Regional Commissioner for Greater Accra
- In office April 1988 – 1991
- President: Jerry John Rawlings
- Preceded by: Selina Taylor
- Succeeded by: Nii Okaidja Adamafio
- In office 1985–1986
- President: Jerry John Rawlings
- Preceded by: Amarkai Amarteifio
- Succeeded by: Selina Taylor
- In office 9 October 1975 – 1977
- President: Ignatius Kutu Acheampong
- Preceded by: P. K. D. Habadah
- Succeeded by: L. K. Kodjiku

Regional Commissioner for the Western Region
- In office 1986–1988
- President: Jerry John Rawlings
- Preceded by: E. G. A. Don-Arthur
- Succeeded by: John. R. E. Amenlemah

Regional Commissioner for the Central Region
- In office 1 July 1978 – 4 June 1979
- President: Ignatius Kutu Acheampong
- Preceded by: John A. K. Otoo
- Succeeded by: Kobena Gyapea Erbynn

Regional Commissioner for the Brong Ahafo Region
- In office 1977–1978
- President: Ignatius Kutu Acheampong
- Preceded by: O. K. Abrefa
- Succeeded by: R. K. Zumah

Personal details
- Born: William Adjei Thompson 3 October 1937 Greater Accra Region, Gold Coast
- Died: 2025 (aged 87–88)
- Citizenship: Ghanaian
- Alma mater: Accra Academy

= William Adjei Thompson =

Ghanaian soldier and politician (1937–2025)

William Adjei Thompson (3 October 1937 – 2025) was a Ghanaian soldier and politician. He was the Greater Accra Regional Commissioner (Greater Accra Regional Minister) from 1975 to 1977, the Regional Commissioner for the Brong Ahafo Region (Brong Ahafo Regional  Minister) from 1977 to 1978, and the Central Regional Commissioner (Central Regional Minister) from 1978 to June 1979. In 1985, he was reappointed Greater Accra Regional Minister (Regional Secretary) and in 1986, appointed Regional Secretary for the Western Region. He remained in this position until April 1988 when he was made Greater Accra Regional Minister for a third time. He served in this capacity until 1991.

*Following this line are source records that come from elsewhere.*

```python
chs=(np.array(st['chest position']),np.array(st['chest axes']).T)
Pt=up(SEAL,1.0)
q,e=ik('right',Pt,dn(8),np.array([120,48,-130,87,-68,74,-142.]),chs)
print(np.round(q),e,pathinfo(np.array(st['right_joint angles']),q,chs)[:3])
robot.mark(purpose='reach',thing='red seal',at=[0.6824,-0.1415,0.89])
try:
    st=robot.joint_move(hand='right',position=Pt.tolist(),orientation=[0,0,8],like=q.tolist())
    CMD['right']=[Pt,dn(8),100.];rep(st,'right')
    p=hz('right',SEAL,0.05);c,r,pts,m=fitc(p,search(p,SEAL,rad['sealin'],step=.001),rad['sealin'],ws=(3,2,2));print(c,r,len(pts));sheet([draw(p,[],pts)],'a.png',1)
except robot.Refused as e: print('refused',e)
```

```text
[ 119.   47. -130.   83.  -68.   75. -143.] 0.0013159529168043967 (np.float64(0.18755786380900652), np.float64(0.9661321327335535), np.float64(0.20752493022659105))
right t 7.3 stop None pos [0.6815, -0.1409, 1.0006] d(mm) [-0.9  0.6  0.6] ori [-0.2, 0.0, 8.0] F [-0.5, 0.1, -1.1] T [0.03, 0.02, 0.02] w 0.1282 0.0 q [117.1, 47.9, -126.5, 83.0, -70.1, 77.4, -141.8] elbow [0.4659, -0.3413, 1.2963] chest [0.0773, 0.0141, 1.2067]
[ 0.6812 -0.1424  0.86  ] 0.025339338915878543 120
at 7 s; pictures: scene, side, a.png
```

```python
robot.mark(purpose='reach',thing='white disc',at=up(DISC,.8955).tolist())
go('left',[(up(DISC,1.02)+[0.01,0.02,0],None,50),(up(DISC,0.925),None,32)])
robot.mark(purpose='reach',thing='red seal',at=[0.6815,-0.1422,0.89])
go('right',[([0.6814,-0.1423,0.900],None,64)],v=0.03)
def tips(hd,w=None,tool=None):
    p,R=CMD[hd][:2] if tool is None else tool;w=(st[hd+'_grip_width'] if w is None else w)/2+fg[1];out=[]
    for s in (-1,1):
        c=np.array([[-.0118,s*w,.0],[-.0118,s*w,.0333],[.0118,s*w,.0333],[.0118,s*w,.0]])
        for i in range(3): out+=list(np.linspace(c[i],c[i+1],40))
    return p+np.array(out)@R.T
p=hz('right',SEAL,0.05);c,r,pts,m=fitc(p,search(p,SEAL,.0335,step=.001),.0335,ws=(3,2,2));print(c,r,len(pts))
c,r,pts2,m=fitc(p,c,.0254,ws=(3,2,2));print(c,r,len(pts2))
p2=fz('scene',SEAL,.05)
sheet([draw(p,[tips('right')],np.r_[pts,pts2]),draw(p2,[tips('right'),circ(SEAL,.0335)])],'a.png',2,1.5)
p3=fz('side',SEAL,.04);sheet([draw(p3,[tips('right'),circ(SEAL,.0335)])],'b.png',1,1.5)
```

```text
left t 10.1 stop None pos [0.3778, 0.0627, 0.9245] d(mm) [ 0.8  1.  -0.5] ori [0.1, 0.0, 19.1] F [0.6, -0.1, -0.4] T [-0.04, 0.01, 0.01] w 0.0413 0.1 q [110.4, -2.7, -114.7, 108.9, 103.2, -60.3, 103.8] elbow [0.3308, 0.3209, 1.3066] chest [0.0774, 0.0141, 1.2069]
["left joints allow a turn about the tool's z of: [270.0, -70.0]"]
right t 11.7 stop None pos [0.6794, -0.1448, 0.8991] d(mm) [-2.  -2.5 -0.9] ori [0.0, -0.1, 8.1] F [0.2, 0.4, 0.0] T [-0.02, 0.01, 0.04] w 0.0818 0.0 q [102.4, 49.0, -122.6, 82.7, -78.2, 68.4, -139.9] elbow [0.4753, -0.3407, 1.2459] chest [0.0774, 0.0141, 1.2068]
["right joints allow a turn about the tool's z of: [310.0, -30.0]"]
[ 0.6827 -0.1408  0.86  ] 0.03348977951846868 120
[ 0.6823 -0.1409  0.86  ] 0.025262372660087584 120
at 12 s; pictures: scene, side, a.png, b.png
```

== Early life and education ==
Thompson was born in Accra on 3 October 1937. He studied at the Accra Academy where he obtained his West African School Certificate in 1958. Following his enlistment in the army, he undertook various post-commission courses, some of which include; the Platoon Commanders' Course which he took in 1962, and the Company Commanders' Course which he studied in 1966. He enrolled at the Junior Staff Defence College in 1967 and the Staff College in Kingston, Canada in 1971.

== Career ==
Following his secondary education, Thompson joined the Bank of West Africa in 1959 as an Accounts Clerk. He worked there for a year, and later gained employment at the Post and Telecommunications Department in Accra (now Ghana Post and Ghana Telecom) in 1961. In April that same year, Thompson enlisted in the Ghana Army. There he enrolled at the Officers' Cadet Training Course at the Ghana Military Academy, and was subsequently commissioned in the Ghana Army in April 1962. He became the Training Officer at the Armed Forces Training College in Kumasi, and the second brigade group's General Staff Officer at the group's headquarters. In 1968, he was made provost marshal, and a year later, Staff Officer II Coordinate (MOD) (PA). He worked in this capacity until 1971. He also doubled as the Sub-Assistant Deputy Director of Personnel Administration and the Deputy Director-General of Personnel Administration, responsible for Coordination in 1970. He became Brigade Major at the second brigade's Army Headquarters in November 1972, and the Third Battalion of Infantry's Commanding Officer from January 1973 until October 1975 when he gained appointment as the Greater Accra Regional Commissioner.

Thompson remained Regional Commissioner for the Greater Accra Region from 9 October 1975 to 1977 when he was made the Regional Commissioner for the Brong Ahafo Region. He served in this capacity for about one year. In 1978, he was appointed Regional Commissioner for the Central Region, he remained in this appointment until the Armed Forces Revolutionary Council coup in June 1979. He was subsequently recalled to barracks. In 1985 he was reappointed Greater Accra Regional Minister (the portfolio was then Regional Secretary), and a year later, appointed Regional Secretary for the Western Region. He served in this capacity from 1986 until April 1988 when he was reappointed Greater Accra Regional Minister for a third time. He served in this appointment until 1991. He was succeeded by Nii Okaidja Adamafio.

== Personal life and death ==
Thompson was married with three children. He died in 2025.